Immer wieder einmal werde ich gefragt, wie ich in den schlechten Jahren im Osten klarkam: Mit dem Wissen, nie mehr eine qualifizierte Arbeit tun zu dürfen, mit der Ungewissheit, ob es nicht statt in die Freiheit erstmal in den Knast gehen würde. Statt mit Schauspielern Theaterstücke zum Leben zu bringen jobbte ich als Kellner, meine Texte, von Hand niedergeschrieben, weil ich meine alte Reiseschreibmaschine verscherbeln musste, hatten keine Chance, je veröffentlicht zu werden.
Aber eben dieses hoffnungslose Schreiben nährte – wie auch die Lektüre z.B. von Saul Bellow, James Baldwin, García Marquez – die Hoffnung. Wie viele andere “Ausgereiste” machte ich im Westen die Erfahrung, dass meine Texte kaum jemanden interessierten. Wenige gut vernetzte, von den Medien pars pro toto in die erste Reihe gestellte Autoren des Ostens sind bis heute Feigenblätter überm Desinteresse an östlichen Konflikten und Biographien.
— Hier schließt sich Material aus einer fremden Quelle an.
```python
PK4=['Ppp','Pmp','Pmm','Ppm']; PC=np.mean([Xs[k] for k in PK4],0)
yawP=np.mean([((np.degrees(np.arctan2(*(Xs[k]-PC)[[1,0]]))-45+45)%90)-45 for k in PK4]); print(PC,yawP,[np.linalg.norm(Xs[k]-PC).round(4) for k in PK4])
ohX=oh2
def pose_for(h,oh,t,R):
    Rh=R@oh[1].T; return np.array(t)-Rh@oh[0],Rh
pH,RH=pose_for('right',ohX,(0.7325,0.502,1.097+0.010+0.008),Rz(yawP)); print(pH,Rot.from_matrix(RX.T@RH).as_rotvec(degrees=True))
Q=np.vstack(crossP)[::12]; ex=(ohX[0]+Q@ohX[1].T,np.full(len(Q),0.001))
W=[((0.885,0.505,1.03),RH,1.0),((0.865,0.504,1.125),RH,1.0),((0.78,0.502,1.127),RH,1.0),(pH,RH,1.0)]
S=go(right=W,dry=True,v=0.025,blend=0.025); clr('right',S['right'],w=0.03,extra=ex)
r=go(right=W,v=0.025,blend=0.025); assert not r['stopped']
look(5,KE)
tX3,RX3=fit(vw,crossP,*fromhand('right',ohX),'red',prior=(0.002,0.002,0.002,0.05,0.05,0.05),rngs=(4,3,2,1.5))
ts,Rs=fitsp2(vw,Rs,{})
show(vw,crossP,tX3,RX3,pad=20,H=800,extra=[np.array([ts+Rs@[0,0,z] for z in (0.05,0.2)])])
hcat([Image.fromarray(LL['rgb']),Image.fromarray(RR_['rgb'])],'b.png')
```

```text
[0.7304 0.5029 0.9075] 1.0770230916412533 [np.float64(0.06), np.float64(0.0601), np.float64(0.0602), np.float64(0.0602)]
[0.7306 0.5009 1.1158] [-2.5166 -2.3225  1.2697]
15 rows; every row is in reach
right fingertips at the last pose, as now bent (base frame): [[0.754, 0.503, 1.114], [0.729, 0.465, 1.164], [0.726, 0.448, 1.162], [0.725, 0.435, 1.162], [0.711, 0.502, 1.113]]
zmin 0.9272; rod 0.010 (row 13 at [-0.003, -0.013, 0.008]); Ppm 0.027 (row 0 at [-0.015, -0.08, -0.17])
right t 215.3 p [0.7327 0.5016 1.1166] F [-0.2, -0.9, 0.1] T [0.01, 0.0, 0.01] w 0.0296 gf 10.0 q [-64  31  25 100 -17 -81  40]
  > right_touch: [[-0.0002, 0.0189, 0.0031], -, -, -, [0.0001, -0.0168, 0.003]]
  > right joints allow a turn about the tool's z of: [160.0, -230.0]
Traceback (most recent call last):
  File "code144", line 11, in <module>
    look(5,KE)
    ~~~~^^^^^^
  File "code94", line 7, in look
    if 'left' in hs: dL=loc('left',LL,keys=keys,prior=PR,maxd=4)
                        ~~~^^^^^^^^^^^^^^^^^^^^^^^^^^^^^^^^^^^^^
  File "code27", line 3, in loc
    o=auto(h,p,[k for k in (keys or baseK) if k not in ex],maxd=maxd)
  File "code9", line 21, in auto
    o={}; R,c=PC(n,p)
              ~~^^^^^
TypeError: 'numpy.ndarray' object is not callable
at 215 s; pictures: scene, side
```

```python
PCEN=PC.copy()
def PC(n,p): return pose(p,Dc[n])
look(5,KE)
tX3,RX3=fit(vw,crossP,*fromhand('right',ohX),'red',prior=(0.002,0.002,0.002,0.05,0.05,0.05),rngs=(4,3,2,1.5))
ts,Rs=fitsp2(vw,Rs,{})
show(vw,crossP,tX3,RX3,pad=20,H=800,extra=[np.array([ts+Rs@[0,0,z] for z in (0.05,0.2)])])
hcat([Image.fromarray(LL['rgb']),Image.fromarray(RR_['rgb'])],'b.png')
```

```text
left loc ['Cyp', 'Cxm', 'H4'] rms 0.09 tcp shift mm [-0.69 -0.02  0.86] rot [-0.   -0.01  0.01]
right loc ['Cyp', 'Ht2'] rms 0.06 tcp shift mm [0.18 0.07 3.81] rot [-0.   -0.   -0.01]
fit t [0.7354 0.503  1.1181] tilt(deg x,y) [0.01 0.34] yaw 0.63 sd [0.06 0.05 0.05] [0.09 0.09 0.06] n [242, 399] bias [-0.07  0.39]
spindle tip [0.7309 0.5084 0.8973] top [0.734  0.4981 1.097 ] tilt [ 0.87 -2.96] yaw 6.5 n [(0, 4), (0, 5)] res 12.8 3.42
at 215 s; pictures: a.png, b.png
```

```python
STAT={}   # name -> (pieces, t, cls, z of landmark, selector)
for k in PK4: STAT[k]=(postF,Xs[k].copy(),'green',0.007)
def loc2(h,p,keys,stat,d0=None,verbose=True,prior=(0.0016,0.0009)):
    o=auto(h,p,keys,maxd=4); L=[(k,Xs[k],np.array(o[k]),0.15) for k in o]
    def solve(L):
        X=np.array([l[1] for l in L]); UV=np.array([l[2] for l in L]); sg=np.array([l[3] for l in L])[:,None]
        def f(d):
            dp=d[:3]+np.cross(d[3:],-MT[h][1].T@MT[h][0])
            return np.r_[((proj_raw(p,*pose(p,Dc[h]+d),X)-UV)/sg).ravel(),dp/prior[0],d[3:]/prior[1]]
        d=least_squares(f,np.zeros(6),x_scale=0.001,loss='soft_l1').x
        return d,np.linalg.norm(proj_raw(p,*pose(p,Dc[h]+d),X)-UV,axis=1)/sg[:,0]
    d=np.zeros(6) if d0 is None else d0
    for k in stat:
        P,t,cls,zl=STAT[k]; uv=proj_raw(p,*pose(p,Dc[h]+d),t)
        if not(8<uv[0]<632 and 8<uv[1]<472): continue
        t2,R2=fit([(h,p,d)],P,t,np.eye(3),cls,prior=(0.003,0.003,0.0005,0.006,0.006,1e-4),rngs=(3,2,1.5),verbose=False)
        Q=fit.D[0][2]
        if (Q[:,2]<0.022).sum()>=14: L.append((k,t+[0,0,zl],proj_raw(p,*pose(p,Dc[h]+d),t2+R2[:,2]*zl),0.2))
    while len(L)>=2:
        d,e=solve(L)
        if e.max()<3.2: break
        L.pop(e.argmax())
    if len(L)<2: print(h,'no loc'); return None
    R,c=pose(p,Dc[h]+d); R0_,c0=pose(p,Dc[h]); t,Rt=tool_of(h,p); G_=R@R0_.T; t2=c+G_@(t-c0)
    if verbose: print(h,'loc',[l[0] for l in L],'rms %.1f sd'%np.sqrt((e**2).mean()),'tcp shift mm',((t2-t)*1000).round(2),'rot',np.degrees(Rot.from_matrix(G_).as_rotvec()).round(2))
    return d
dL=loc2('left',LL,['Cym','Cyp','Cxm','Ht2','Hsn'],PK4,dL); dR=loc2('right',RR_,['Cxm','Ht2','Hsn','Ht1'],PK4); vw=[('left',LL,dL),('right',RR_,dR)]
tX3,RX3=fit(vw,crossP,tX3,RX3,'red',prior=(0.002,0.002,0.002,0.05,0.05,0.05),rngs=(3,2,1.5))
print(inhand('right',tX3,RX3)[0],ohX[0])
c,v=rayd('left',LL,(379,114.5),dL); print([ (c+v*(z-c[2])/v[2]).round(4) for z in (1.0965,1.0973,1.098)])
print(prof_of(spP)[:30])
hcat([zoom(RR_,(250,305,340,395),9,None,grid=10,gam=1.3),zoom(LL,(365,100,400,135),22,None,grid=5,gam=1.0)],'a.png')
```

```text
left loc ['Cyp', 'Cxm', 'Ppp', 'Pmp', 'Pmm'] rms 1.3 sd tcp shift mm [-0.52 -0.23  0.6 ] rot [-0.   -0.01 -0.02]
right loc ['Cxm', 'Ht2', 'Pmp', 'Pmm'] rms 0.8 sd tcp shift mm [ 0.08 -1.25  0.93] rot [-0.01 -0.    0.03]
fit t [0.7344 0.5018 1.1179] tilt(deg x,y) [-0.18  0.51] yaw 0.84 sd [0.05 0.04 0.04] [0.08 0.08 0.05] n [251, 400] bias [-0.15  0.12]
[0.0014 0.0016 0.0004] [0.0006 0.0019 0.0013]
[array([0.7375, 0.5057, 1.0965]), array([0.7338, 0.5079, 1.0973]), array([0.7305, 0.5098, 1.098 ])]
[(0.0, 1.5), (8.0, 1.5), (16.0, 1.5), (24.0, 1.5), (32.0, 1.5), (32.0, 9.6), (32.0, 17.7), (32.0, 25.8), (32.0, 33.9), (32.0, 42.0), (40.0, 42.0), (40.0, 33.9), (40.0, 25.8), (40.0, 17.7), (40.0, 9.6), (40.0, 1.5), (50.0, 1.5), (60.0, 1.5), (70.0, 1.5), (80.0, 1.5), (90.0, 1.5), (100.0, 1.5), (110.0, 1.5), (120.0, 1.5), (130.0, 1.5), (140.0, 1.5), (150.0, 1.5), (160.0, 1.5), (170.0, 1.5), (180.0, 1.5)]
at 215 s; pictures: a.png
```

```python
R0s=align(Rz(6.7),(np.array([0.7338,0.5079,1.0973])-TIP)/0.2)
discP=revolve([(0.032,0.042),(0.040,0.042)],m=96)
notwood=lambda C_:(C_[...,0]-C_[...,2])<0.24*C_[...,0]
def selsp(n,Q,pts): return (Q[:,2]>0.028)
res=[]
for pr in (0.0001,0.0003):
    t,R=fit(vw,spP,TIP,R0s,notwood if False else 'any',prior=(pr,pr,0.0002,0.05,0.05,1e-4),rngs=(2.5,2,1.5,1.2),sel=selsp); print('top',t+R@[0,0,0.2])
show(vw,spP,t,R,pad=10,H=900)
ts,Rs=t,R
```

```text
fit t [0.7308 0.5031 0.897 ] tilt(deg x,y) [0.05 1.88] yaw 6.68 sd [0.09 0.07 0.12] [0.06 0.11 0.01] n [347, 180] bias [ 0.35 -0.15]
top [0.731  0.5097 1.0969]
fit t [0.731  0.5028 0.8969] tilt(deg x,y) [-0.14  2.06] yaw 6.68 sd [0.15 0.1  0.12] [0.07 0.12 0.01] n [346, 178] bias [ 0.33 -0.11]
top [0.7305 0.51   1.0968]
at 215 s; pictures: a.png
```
An den – inzwischen ein Vierteljahrhundert alten – Texten merke ich manchmal, wie ungelöst Konflikte, wie intransigent Grundhaltungen in meiner Biographie sind. “Gehört in ’ne Klapsmühle, der Typ”, kommentiert nicht nur der Kollege vom MfS 1987.
Abgesang
Heute will ich wieder trinken
und ich will die Schwäche feiern
dankbar lauschen, wie der Wind
wie der Regen niederprügelt
auf die brüchigen Fassaden
die für uns die Zuflucht sind.
Heute will ich wieder lachen
über alle Mauerbauer
über alle Pläneschmiede
über alle Großverdiener
und Versicherungsexperten
und die Heere ihrer Sklaven
denen ich als Narr erscheine
und ich will ihr Alptraum sein.
Will als Mehltau ihrer Wünsche
ihre Hoffnung Lügen strafen
und aus ehernen Tabellen
zitternde Fraktale treiben:
Alle Mauern werden fallen
Wind und Wolken werden bleiben.
JA.
Es gab keine Stellvertretung. Nur Unterstützung von Frauen, Freunden, Familie – und manchmal von ganz unverhoffter Seite.